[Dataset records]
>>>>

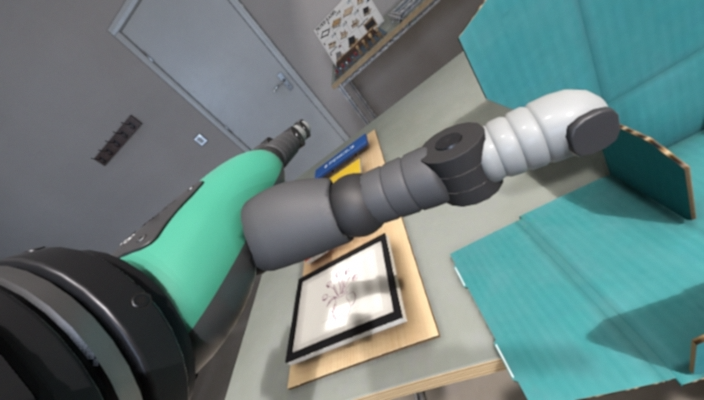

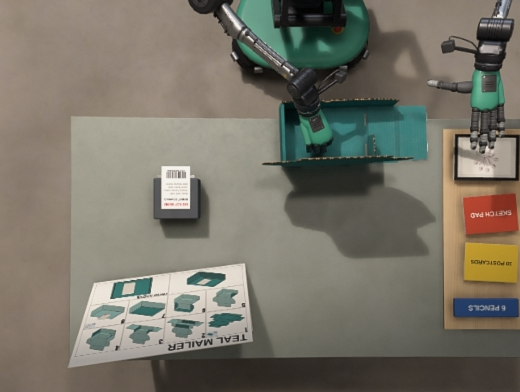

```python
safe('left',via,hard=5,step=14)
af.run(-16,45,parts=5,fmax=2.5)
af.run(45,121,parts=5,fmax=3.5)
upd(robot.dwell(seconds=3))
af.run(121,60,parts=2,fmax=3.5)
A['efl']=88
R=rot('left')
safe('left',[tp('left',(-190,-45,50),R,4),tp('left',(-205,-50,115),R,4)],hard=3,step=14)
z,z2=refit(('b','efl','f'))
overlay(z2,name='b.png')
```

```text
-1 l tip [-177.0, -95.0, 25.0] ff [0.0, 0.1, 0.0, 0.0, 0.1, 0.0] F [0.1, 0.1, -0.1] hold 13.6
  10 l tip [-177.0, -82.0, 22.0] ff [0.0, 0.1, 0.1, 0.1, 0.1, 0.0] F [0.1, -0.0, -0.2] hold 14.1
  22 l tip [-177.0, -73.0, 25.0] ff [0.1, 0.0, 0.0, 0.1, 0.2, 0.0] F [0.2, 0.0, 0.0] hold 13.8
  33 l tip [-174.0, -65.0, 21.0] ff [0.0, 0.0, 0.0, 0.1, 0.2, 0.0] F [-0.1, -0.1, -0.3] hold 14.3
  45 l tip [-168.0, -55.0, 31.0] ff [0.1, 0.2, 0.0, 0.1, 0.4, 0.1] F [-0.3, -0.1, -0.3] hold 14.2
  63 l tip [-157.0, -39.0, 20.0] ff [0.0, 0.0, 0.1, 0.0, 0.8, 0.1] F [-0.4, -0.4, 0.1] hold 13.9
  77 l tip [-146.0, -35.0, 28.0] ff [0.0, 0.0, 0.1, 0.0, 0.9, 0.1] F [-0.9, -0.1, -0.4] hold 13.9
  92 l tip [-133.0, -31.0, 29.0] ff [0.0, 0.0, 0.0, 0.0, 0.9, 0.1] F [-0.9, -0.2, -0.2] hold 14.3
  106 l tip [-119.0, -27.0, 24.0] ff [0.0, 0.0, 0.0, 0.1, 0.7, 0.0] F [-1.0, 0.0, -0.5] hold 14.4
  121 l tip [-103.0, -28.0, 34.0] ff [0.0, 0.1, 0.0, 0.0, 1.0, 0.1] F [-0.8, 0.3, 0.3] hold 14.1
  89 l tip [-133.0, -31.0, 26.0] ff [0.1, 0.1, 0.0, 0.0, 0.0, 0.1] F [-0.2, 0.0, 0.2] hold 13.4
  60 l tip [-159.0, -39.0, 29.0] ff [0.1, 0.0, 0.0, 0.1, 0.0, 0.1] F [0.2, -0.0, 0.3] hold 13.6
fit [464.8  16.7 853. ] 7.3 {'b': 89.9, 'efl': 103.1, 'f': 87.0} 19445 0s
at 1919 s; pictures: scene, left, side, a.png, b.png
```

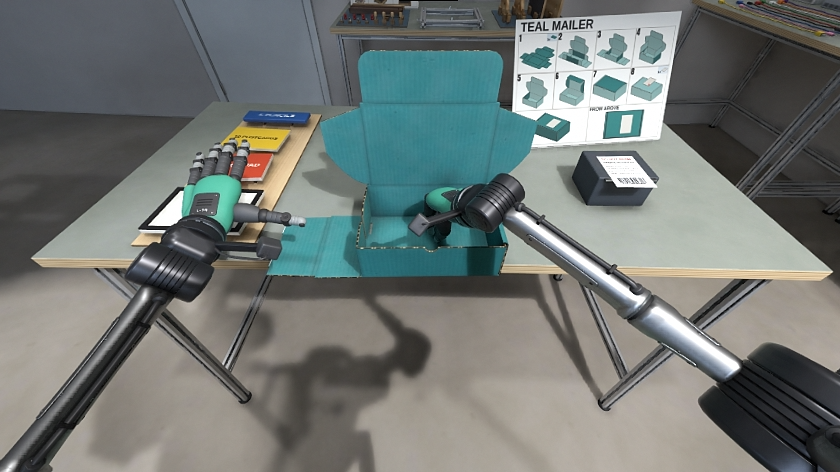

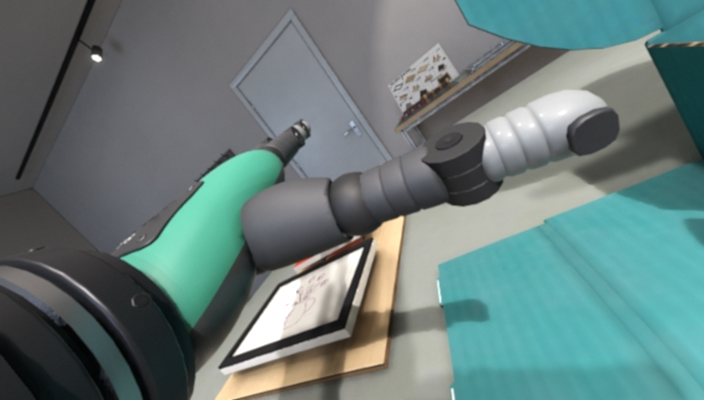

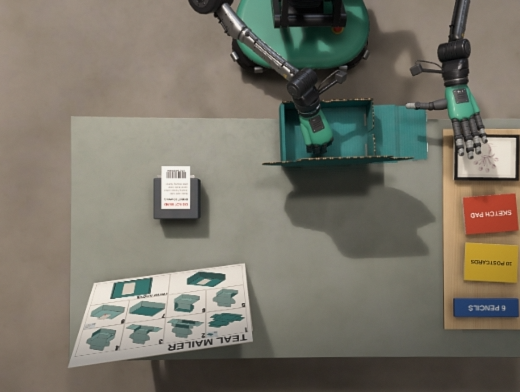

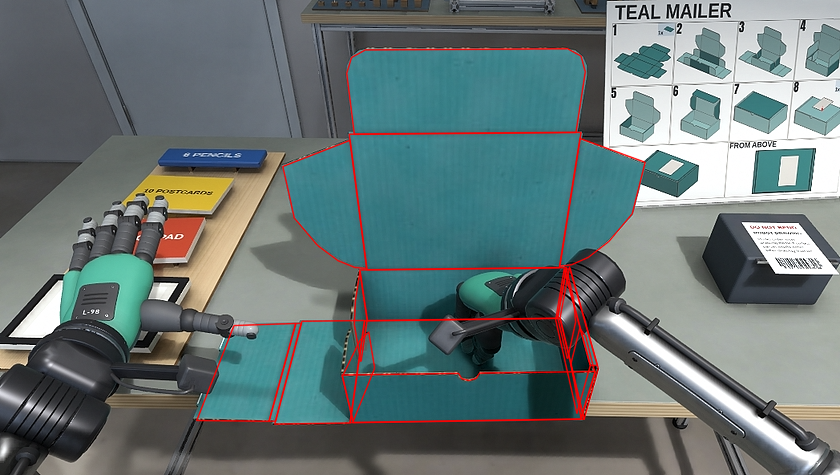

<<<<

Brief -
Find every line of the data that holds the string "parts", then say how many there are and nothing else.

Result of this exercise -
3